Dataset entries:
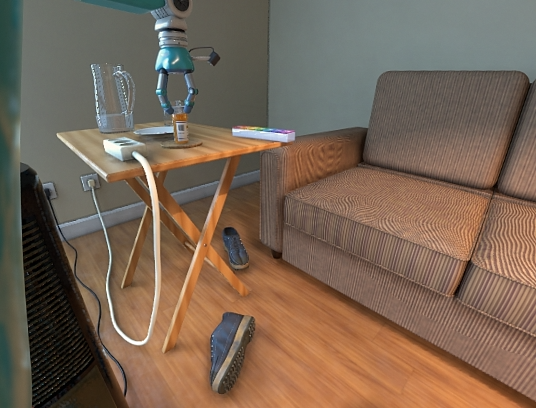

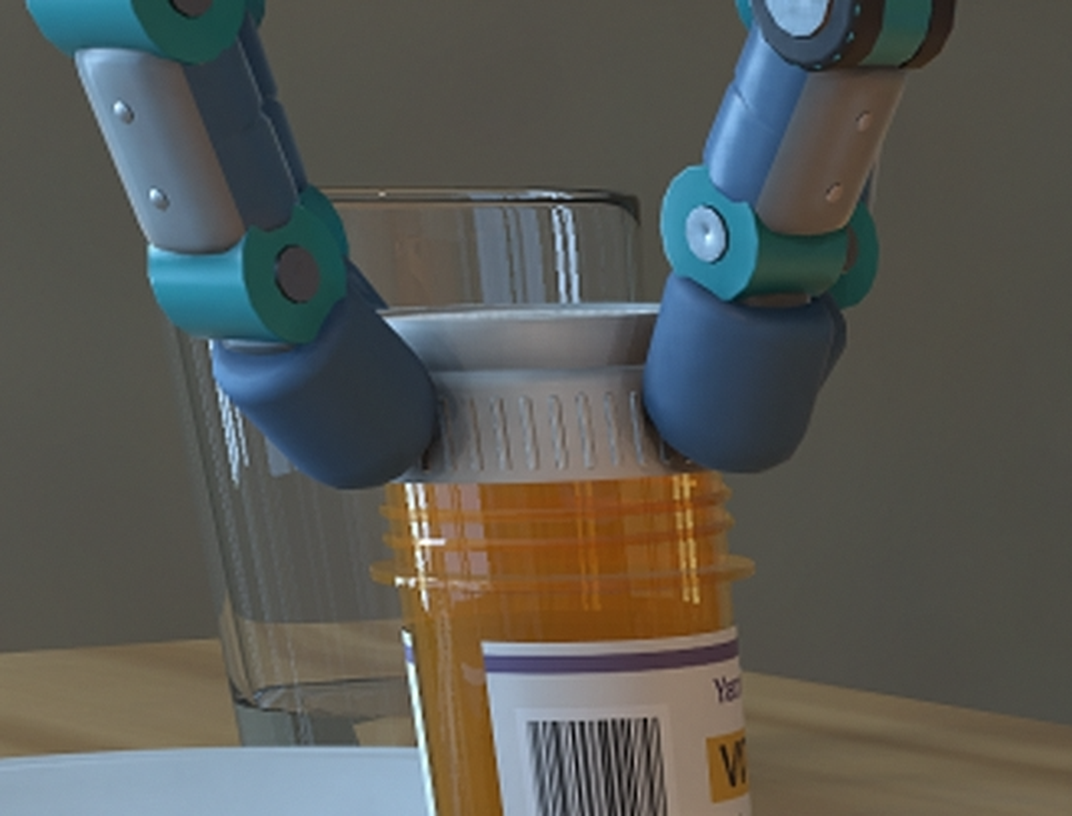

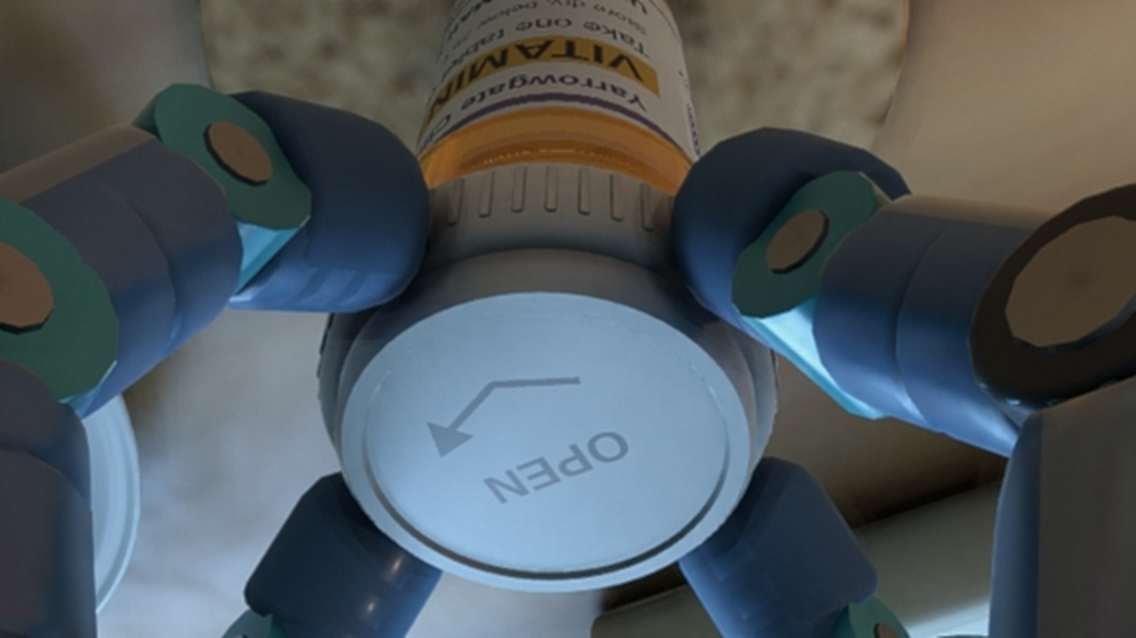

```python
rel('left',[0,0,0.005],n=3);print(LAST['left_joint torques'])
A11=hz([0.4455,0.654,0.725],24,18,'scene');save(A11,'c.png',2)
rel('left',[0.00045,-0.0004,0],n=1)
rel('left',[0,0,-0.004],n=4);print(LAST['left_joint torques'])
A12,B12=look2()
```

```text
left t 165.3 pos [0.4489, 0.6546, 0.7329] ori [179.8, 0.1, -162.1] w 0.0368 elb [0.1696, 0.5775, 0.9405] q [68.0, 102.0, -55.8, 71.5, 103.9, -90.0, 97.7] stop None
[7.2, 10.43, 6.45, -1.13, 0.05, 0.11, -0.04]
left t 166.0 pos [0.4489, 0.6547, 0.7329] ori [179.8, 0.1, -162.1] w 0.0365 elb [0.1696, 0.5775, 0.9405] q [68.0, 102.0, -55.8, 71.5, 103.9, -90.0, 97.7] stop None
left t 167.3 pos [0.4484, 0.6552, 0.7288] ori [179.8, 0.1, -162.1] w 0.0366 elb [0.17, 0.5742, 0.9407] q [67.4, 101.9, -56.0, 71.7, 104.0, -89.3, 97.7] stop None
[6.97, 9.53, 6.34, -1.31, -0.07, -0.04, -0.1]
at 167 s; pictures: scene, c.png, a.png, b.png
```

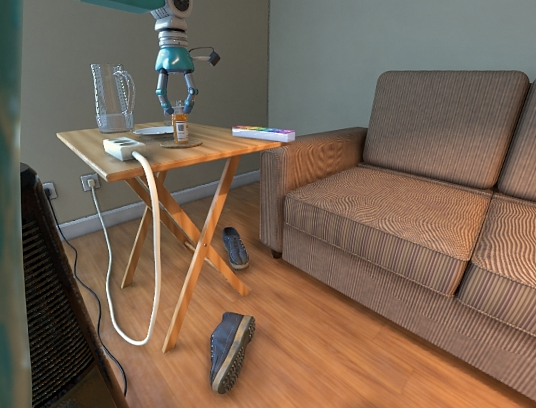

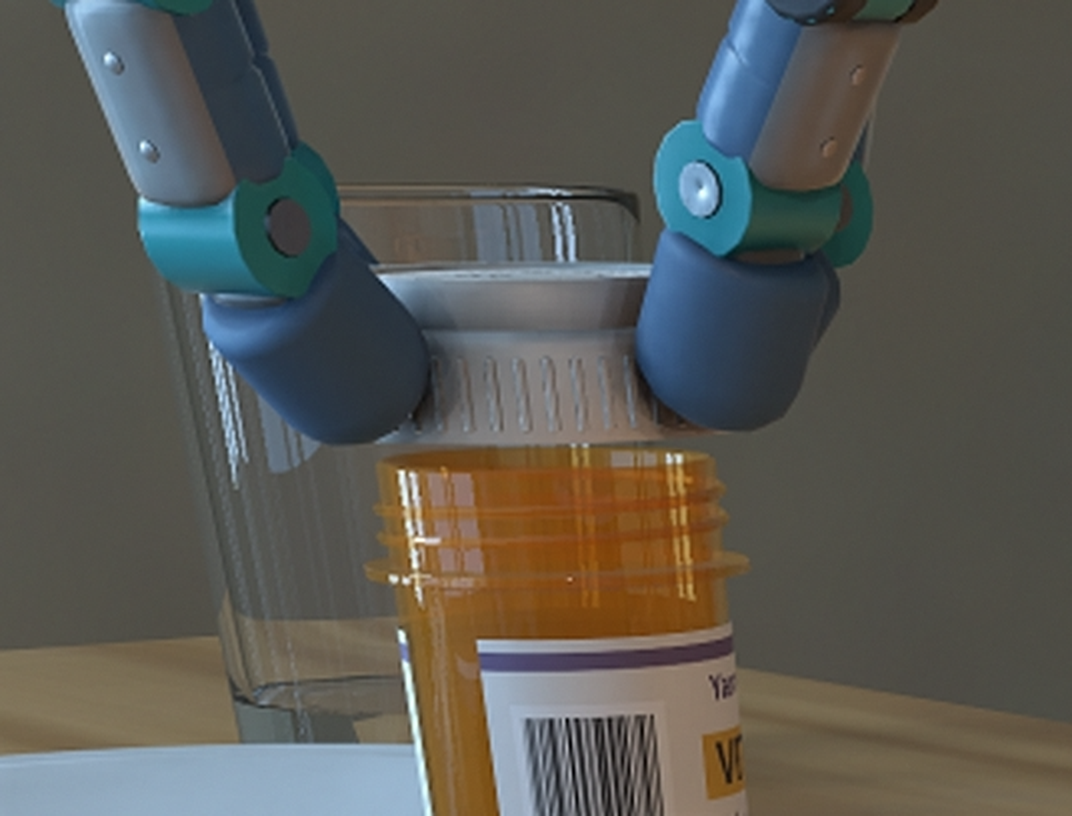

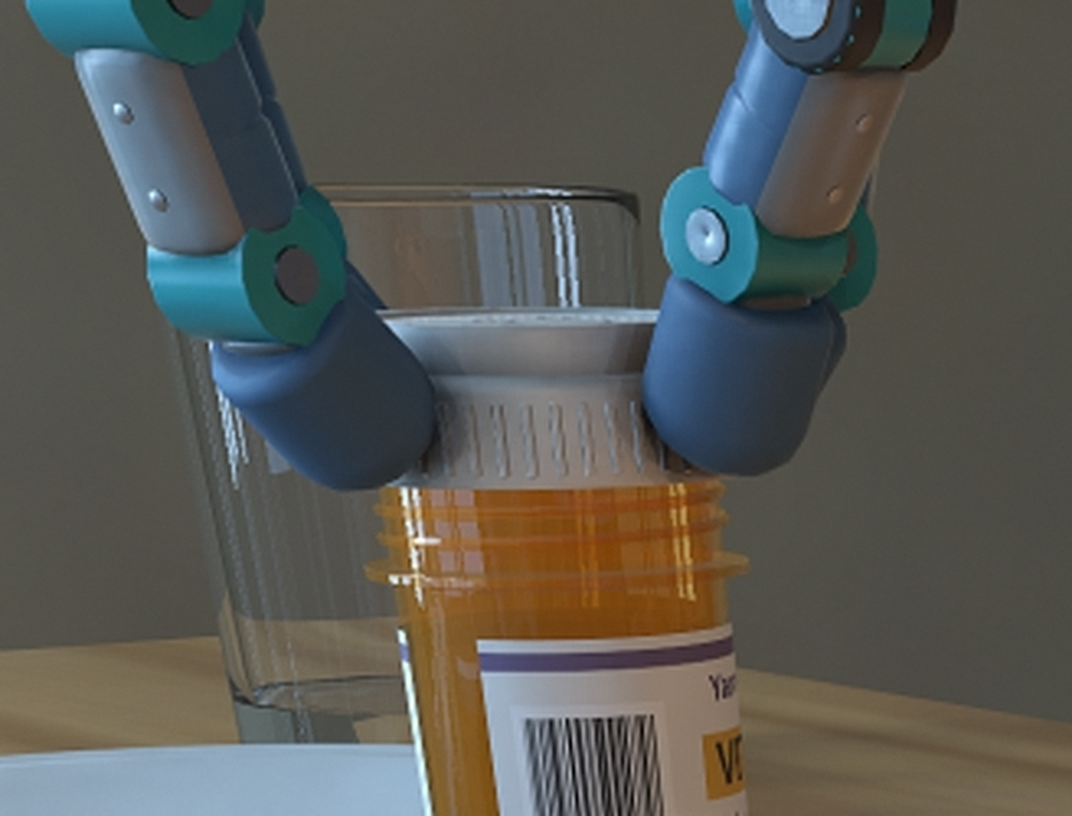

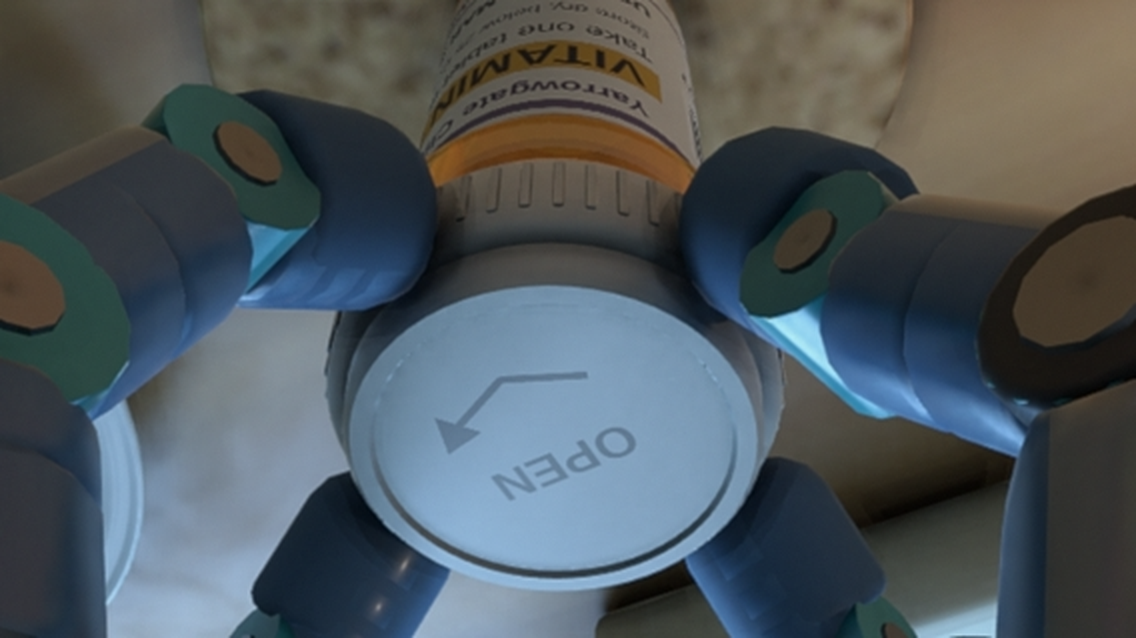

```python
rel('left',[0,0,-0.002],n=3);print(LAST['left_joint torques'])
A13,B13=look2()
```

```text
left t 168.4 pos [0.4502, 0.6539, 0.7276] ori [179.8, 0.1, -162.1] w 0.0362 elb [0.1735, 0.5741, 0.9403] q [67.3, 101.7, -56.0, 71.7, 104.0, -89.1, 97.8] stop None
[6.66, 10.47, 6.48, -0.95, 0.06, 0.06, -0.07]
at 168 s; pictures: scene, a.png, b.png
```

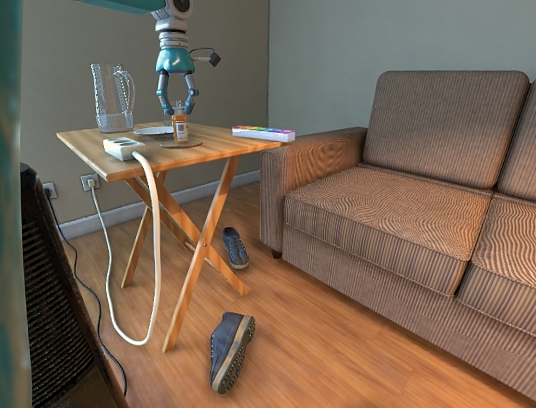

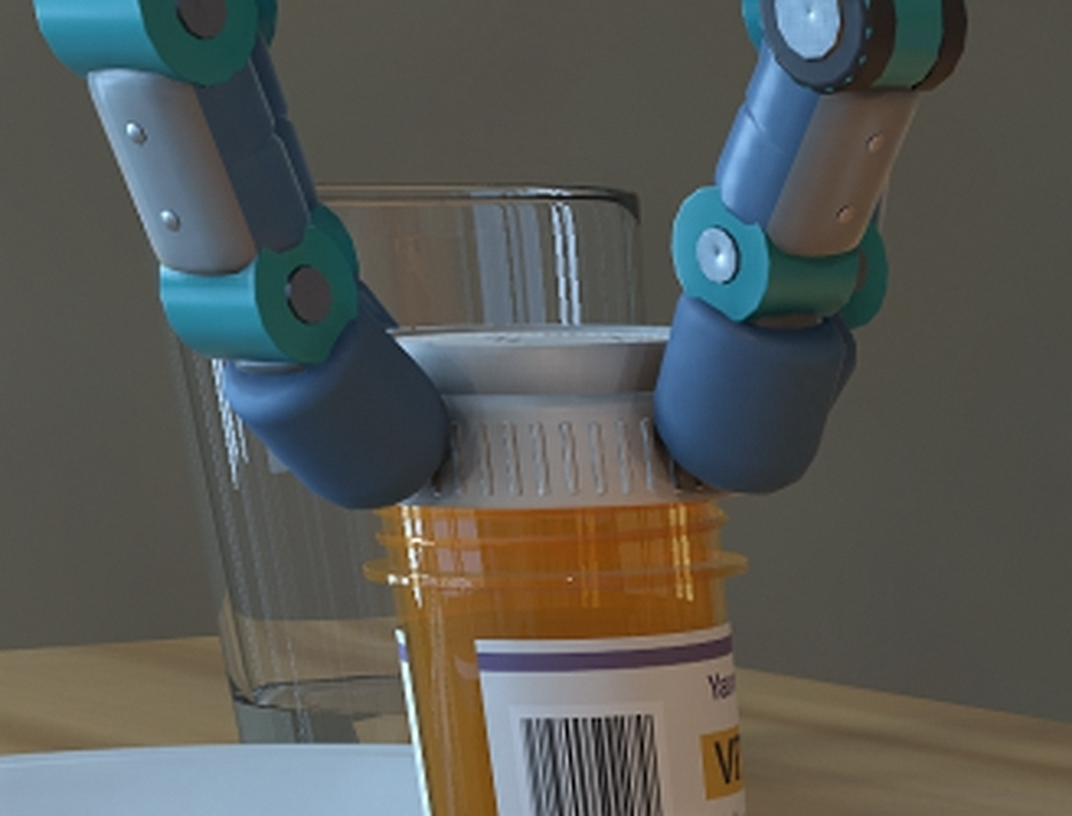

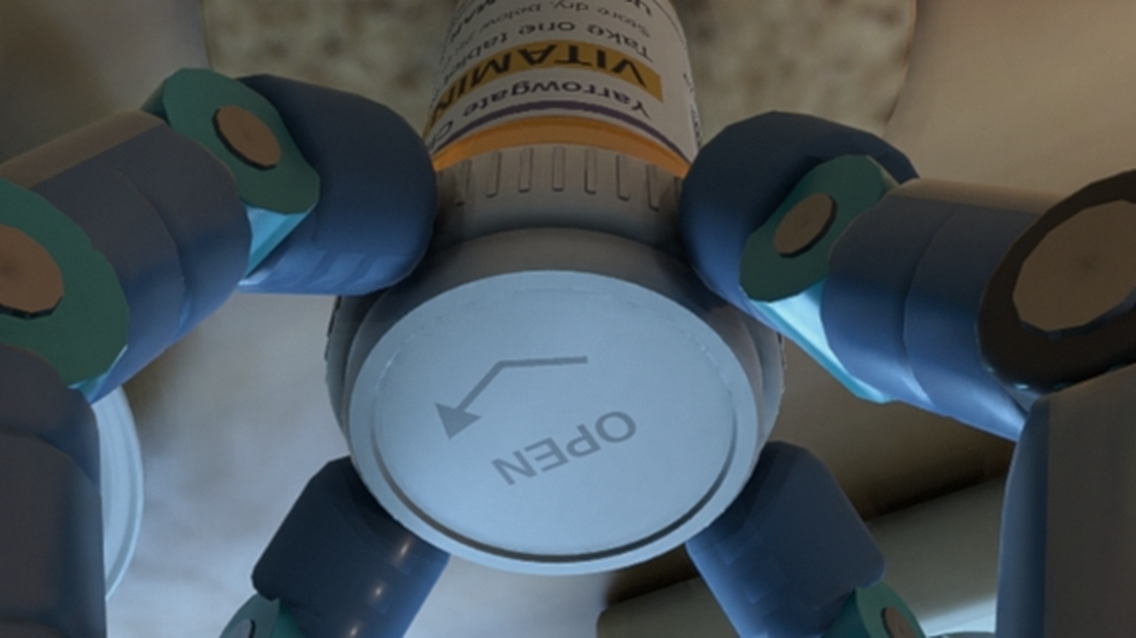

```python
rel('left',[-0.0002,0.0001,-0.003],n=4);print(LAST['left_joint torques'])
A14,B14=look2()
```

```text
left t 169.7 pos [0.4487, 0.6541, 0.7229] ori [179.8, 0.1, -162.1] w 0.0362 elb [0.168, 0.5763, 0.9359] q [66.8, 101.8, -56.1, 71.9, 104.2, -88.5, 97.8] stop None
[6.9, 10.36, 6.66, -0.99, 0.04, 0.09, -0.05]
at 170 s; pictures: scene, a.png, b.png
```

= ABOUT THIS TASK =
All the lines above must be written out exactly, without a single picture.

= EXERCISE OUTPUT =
```python
rel('left',[0,0,0.005],n=3);print(LAST['left_joint torques'])
A11=hz([0.4455,0.654,0.725],24,18,'scene');save(A11,'c.png',2)
rel('left',[0.00045,-0.0004,0],n=1)
rel('left',[0,0,-0.004],n=4);print(LAST['left_joint torques'])
A12,B12=look2()
```

```text
left t 165.3 pos [0.4489, 0.6546, 0.7329] ori [179.8, 0.1, -162.1] w 0.0368 elb [0.1696, 0.5775, 0.9405] q [68.0, 102.0, -55.8, 71.5, 103.9, -90.0, 97.7] stop None
[7.2, 10.43, 6.45, -1.13, 0.05, 0.11, -0.04]
left t 166.0 pos [0.4489, 0.6547, 0.7329] ori [179.8, 0.1, -162.1] w 0.0365 elb [0.1696, 0.5775, 0.9405] q [68.0, 102.0, -55.8, 71.5, 103.9, -90.0, 97.7] stop None
left t 167.3 pos [0.4484, 0.6552, 0.7288] ori [179.8, 0.1, -162.1] w 0.0366 elb [0.17, 0.5742, 0.9407] q [67.4, 101.9, -56.0, 71.7, 104.0, -89.3, 97.7] stop None
[6.97, 9.53, 6.34, -1.31, -0.07, -0.04, -0.1]
at 167 s; pictures: scene, c.png, a.png, b.png
```





```python
rel('left',[0,0,-0.002],n=3);print(LAST['left_joint torques'])
A13,B13=look2()
```

```text
left t 168.4 pos [0.4502, 0.6539, 0.7276] ori [179.8, 0.1, -162.1] w 0.0362 elb [0.1735, 0.5741, 0.9403] q [67.3, 101.7, -56.0, 71.7, 104.0, -89.1, 97.8] stop None
[6.66, 10.47, 6.48, -0.95, 0.06, 0.06, -0.07]
at 168 s; pictures: scene, a.png, b.png
```




```python
rel('left',[-0.0002,0.0001,-0.003],n=4);print(LAST['left_joint torques'])
A14,B14=look2()
```

```text
left t 169.7 pos [0.4487, 0.6541, 0.7229] ori [179.8, 0.1, -162.1] w 0.0362 elb [0.168, 0.5763, 0.9359] q [66.8, 101.8, -56.1, 71.9, 104.2, -88.5, 97.8] stop None
[6.9, 10.36, 6.66, -0.99, 0.04, 0.09, -0.05]
at 170 s; pictures: scene, a.png, b.png
```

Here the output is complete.